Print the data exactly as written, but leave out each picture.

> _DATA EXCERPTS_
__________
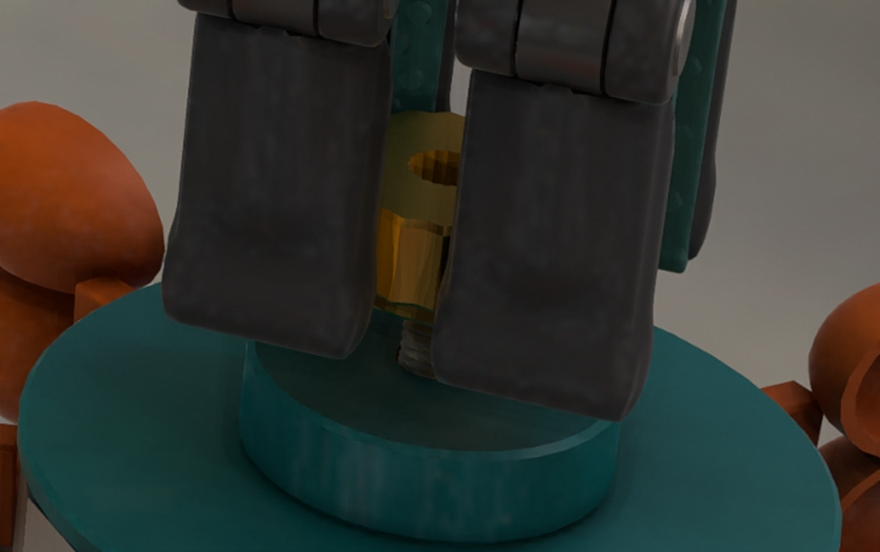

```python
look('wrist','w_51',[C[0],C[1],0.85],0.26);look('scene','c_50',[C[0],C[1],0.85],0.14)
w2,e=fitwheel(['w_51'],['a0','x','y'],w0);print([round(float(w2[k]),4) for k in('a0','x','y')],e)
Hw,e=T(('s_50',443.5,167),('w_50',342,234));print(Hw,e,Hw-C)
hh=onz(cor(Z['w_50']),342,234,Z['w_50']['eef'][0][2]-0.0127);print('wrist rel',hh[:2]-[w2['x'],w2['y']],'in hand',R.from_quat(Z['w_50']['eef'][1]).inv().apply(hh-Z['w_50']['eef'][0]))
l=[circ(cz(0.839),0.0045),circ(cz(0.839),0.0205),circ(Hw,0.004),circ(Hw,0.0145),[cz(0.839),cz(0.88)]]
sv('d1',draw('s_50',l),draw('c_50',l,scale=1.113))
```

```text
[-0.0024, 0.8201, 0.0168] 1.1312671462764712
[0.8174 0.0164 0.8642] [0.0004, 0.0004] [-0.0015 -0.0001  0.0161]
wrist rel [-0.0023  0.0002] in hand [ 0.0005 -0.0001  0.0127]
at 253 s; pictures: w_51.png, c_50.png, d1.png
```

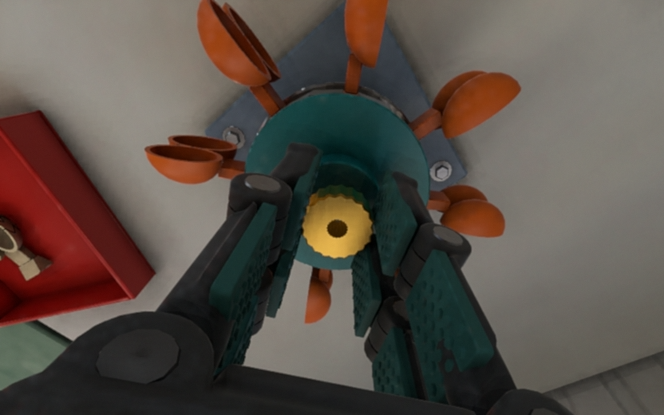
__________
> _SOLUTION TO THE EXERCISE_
```python
look('wrist','w_51',[C[0],C[1],0.85],0.26);look('scene','c_50',[C[0],C[1],0.85],0.14)
w2,e=fitwheel(['w_51'],['a0','x','y'],w0);print([round(float(w2[k]),4) for k in('a0','x','y')],e)
Hw,e=T(('s_50',443.5,167),('w_50',342,234));print(Hw,e,Hw-C)
hh=onz(cor(Z['w_50']),342,234,Z['w_50']['eef'][0][2]-0.0127);print('wrist rel',hh[:2]-[w2['x'],w2['y']],'in hand',R.from_quat(Z['w_50']['eef'][1]).inv().apply(hh-Z['w_50']['eef'][0]))
l=[circ(cz(0.839),0.0045),circ(cz(0.839),0.0205),circ(Hw,0.004),circ(Hw,0.0145),[cz(0.839),cz(0.88)]]
sv('d1',draw('s_50',l),draw('c_50',l,scale=1.113))
```

```text
[-0.0024, 0.8201, 0.0168] 1.1312671462764712
[0.8174 0.0164 0.8642] [0.0004, 0.0004] [-0.0015 -0.0001  0.0161]
wrist rel [-0.0023  0.0002] in hand [ 0.0005 -0.0001  0.0127]
at 253 s; pictures: w_51.png, c_50.png, d1.png
```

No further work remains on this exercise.